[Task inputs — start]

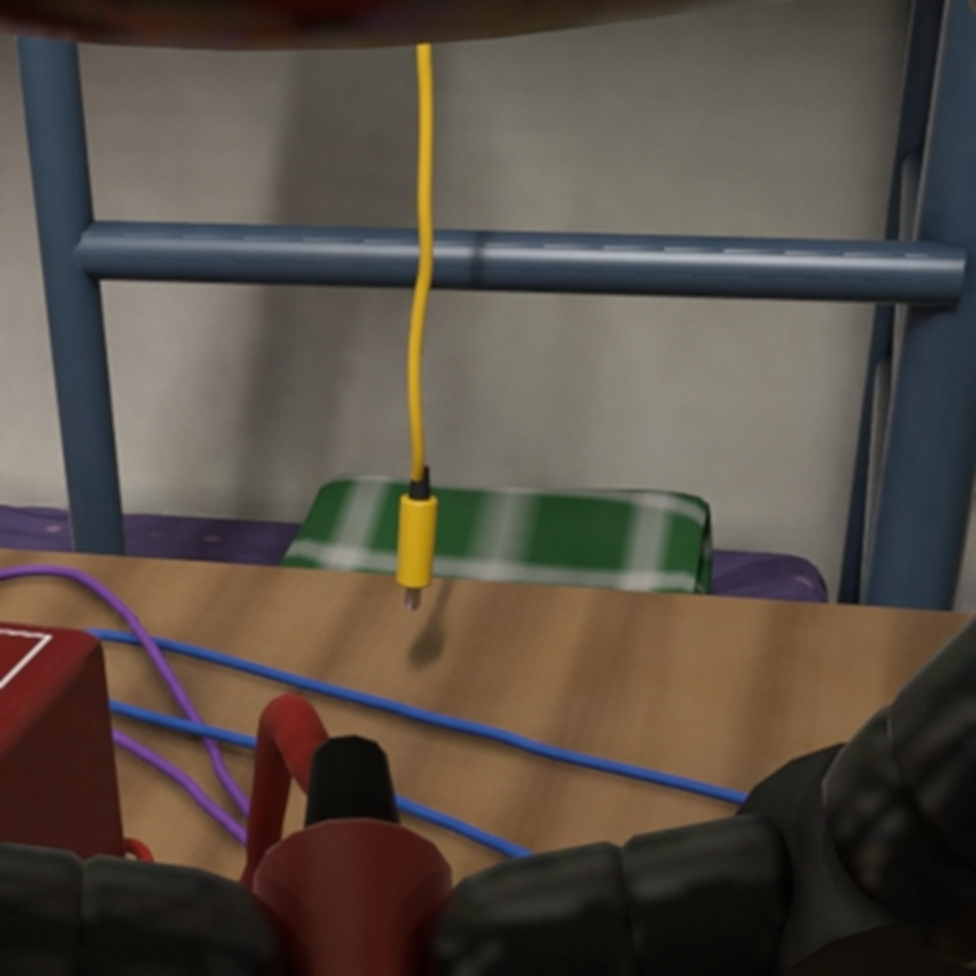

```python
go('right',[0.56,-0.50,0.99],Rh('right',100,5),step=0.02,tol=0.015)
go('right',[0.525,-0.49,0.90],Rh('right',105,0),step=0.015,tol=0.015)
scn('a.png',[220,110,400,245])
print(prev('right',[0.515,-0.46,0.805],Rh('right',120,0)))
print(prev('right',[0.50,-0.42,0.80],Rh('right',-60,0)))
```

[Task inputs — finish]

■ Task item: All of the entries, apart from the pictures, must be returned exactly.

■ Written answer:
```python
go('right',[0.56,-0.50,0.99],Rh('right',100,5),step=0.02,tol=0.015)
go('right',[0.525,-0.49,0.90],Rh('right',105,0),step=0.015,tol=0.015)
scn('a.png',[220,110,400,245])
print(prev('right',[0.515,-0.46,0.805],Rh('right',120,0)))
print(prev('right',[0.50,-0.42,0.80],Rh('right',-60,0)))
```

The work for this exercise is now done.